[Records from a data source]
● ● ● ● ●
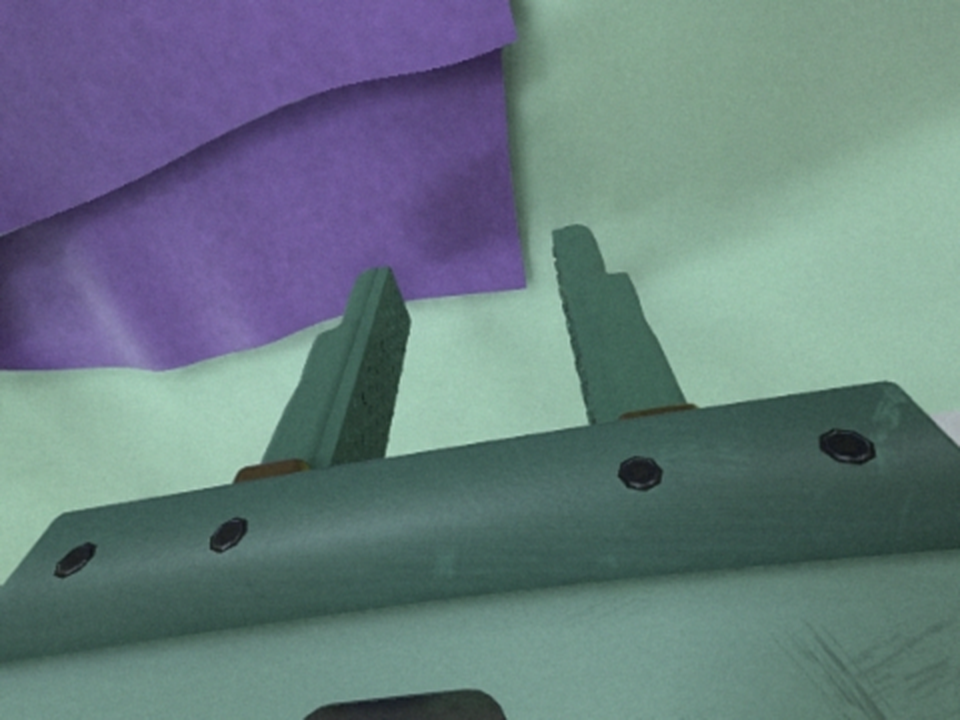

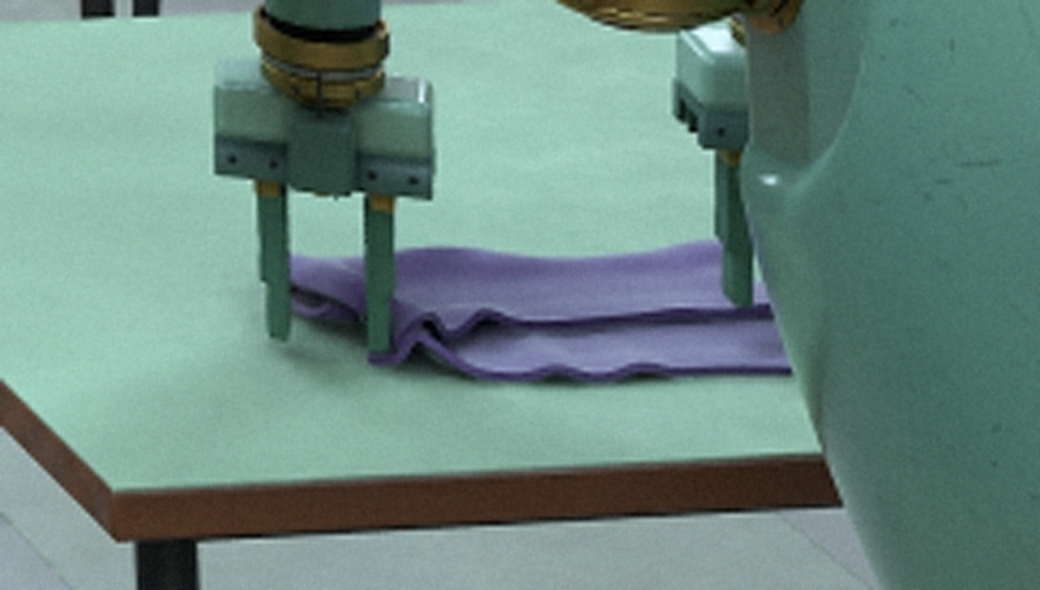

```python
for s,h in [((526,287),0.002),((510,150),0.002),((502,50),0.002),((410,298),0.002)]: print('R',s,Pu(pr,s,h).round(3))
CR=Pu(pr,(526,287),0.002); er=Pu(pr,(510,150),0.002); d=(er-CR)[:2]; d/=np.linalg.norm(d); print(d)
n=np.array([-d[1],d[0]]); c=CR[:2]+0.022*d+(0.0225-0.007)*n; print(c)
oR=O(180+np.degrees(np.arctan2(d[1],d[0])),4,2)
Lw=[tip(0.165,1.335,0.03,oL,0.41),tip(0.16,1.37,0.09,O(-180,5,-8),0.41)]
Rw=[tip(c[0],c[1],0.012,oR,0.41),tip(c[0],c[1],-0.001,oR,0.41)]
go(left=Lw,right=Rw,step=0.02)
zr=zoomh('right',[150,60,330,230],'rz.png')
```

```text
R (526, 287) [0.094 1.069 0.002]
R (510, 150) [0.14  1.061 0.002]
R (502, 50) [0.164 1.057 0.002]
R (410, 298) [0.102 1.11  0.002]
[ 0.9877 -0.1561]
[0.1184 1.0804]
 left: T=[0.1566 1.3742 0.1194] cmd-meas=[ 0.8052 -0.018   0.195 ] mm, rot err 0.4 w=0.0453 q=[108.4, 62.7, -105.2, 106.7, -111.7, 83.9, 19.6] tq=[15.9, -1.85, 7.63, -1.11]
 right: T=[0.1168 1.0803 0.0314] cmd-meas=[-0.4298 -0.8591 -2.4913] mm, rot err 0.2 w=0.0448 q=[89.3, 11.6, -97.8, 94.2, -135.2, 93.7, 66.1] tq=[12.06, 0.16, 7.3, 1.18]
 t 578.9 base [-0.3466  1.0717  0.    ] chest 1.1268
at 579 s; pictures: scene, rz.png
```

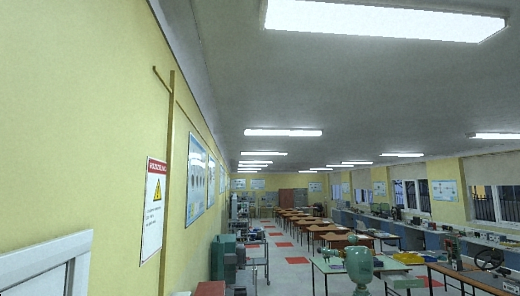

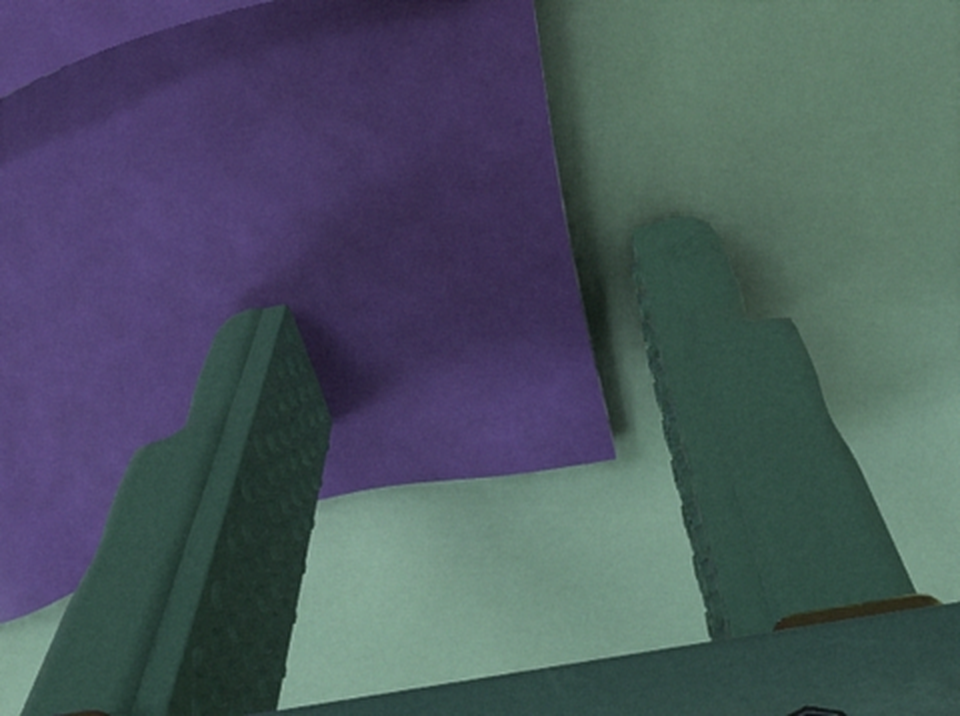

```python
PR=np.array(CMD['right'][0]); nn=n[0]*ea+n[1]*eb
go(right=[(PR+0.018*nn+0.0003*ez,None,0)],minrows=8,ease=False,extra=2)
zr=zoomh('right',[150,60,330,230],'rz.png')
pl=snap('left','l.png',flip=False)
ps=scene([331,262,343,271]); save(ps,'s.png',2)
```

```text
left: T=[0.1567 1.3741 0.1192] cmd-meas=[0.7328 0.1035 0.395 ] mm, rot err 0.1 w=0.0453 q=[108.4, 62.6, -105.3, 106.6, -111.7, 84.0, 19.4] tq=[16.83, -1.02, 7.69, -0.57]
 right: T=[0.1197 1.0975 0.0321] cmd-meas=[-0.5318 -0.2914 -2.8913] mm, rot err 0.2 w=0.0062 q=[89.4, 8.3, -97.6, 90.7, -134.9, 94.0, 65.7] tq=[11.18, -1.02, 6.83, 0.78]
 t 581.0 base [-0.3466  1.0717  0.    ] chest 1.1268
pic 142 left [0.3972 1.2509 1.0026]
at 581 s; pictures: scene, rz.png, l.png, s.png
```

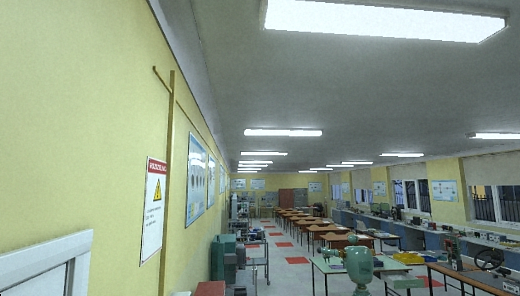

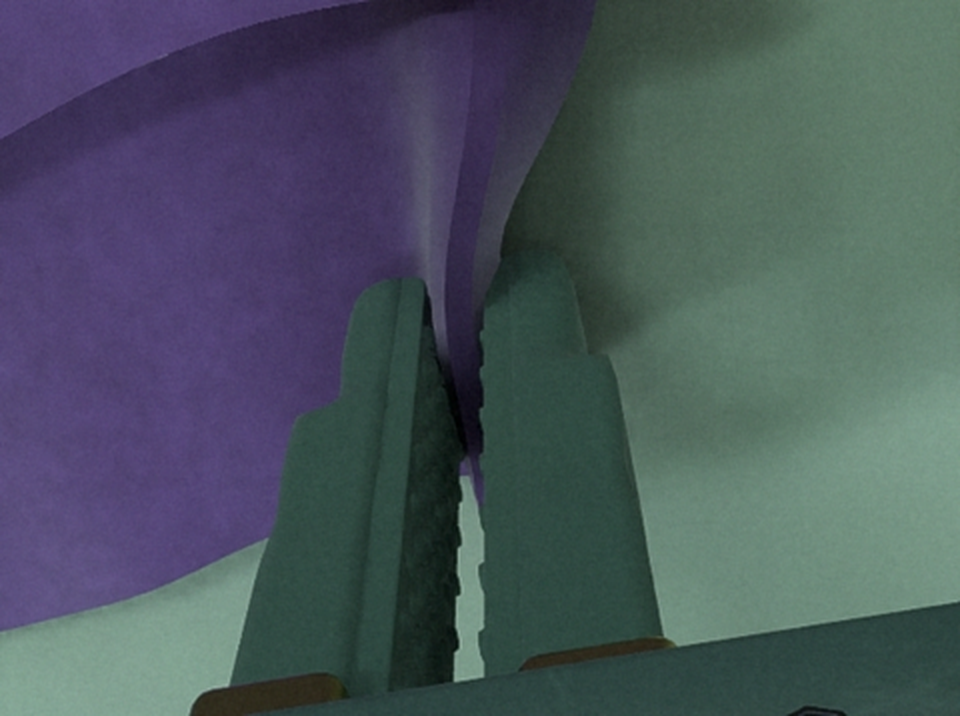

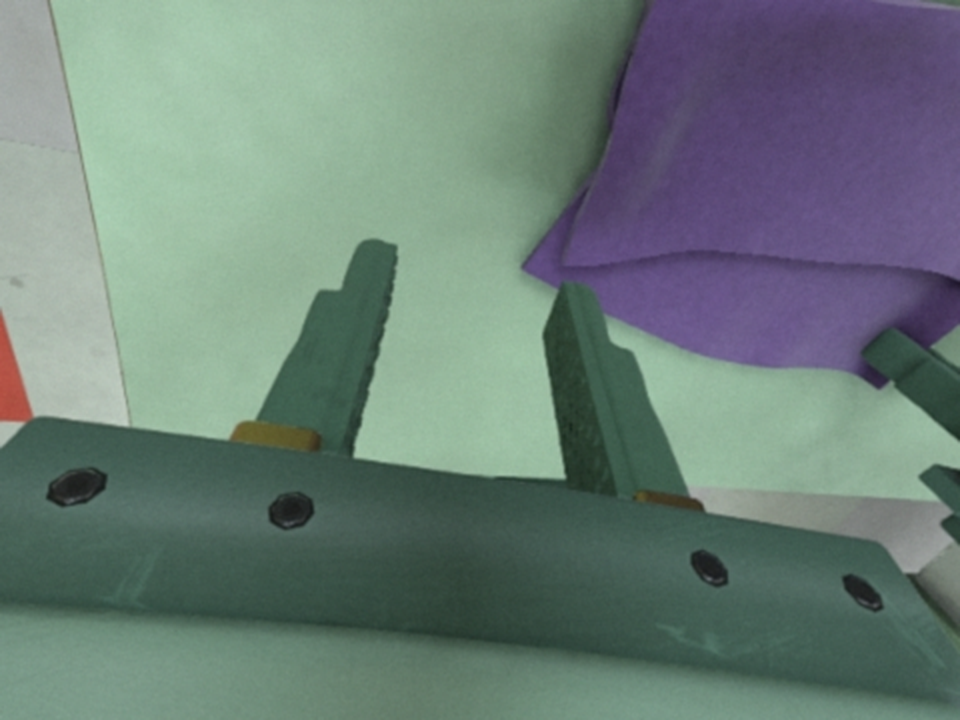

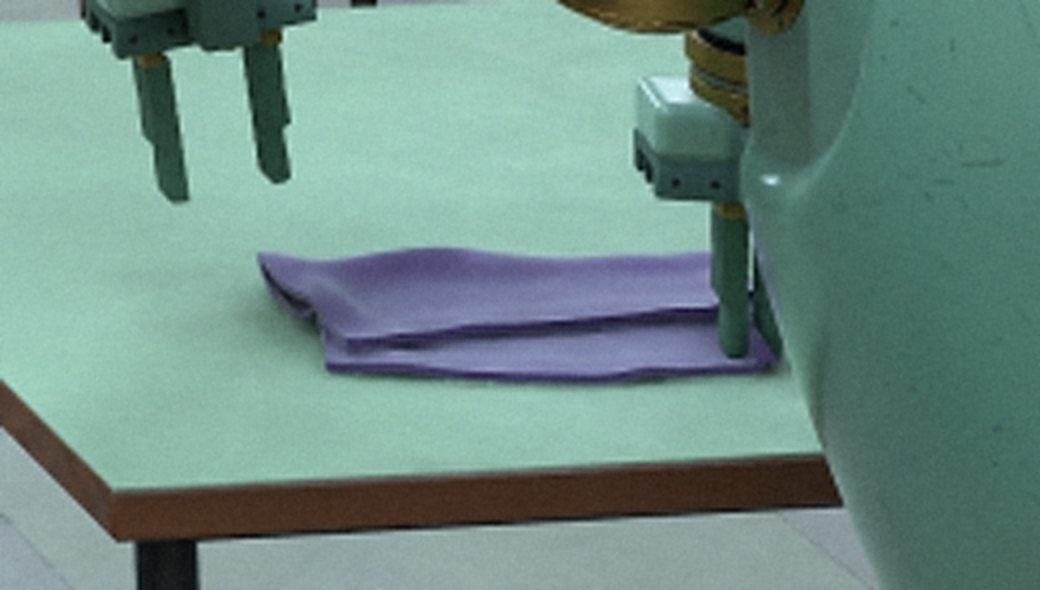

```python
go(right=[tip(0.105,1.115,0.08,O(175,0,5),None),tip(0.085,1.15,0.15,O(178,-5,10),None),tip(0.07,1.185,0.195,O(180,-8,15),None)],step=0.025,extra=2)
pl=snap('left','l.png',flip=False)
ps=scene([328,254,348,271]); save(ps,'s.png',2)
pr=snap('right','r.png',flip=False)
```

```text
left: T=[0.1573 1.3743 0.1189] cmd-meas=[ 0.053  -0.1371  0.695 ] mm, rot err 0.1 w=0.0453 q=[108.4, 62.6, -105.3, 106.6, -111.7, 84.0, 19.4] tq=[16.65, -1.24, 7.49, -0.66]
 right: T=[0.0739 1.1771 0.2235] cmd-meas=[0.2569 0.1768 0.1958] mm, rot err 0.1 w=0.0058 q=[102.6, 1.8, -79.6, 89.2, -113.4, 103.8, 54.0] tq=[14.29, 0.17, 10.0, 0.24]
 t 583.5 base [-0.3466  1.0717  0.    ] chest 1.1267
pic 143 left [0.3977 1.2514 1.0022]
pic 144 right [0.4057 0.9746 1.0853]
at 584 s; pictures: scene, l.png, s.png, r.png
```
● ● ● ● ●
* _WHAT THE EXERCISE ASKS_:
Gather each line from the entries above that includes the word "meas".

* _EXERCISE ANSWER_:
 left: T=[0.1566 1.3742 0.1194] cmd-meas=[ 0.8052 -0.018   0.195 ] mm, rot err 0.4 w=0.0453 q=[108.4, 62.7, -105.2, 106.7, -111.7, 83.9, 19.6] tq=[15.9, -1.85, 7.63, -1.11]
 right: T=[0.1168 1.0803 0.0314] cmd-meas=[-0.4298 -0.8591 -2.4913] mm, rot err 0.2 w=0.0448 q=[89.3, 11.6, -97.8, 94.2, -135.2, 93.7, 66.1] tq=[12.06, 0.16, 7.3, 1.18]
left: T=[0.1567 1.3741 0.1192] cmd-meas=[0.7328 0.1035 0.395 ] mm, rot err 0.1 w=0.0453 q=[108.4, 62.6, -105.3, 106.6, -111.7, 84.0, 19.4] tq=[16.83, -1.02, 7.69, -0.57]
 right: T=[0.1197 1.0975 0.0321] cmd-meas=[-0.5318 -0.2914 -2.8913] mm, rot err 0.2 w=0.0062 q=[89.4, 8.3, -97.6, 90.7, -134.9, 94.0, 65.7] tq=[11.18, -1.02, 6.83, 0.78]
left: T=[0.1573 1.3743 0.1189] cmd-meas=[ 0.053  -0.1371  0.695 ] mm, rot err 0.1 w=0.0453 q=[108.4, 62.6, -105.3, 106.6, -111.7, 84.0, 19.4] tq=[16.65, -1.24, 7.49, -0.66]
 right: T=[0.0739 1.1771 0.2235] cmd-meas=[0.2569 0.1768 0.1958] mm, rot err 0.1 w=0.0058 q=[102.6, 1.8, -79.6, 89.2, -113.4, 103.8, 54.0] tq=[14.29, 0.17, 10.0, 0.24]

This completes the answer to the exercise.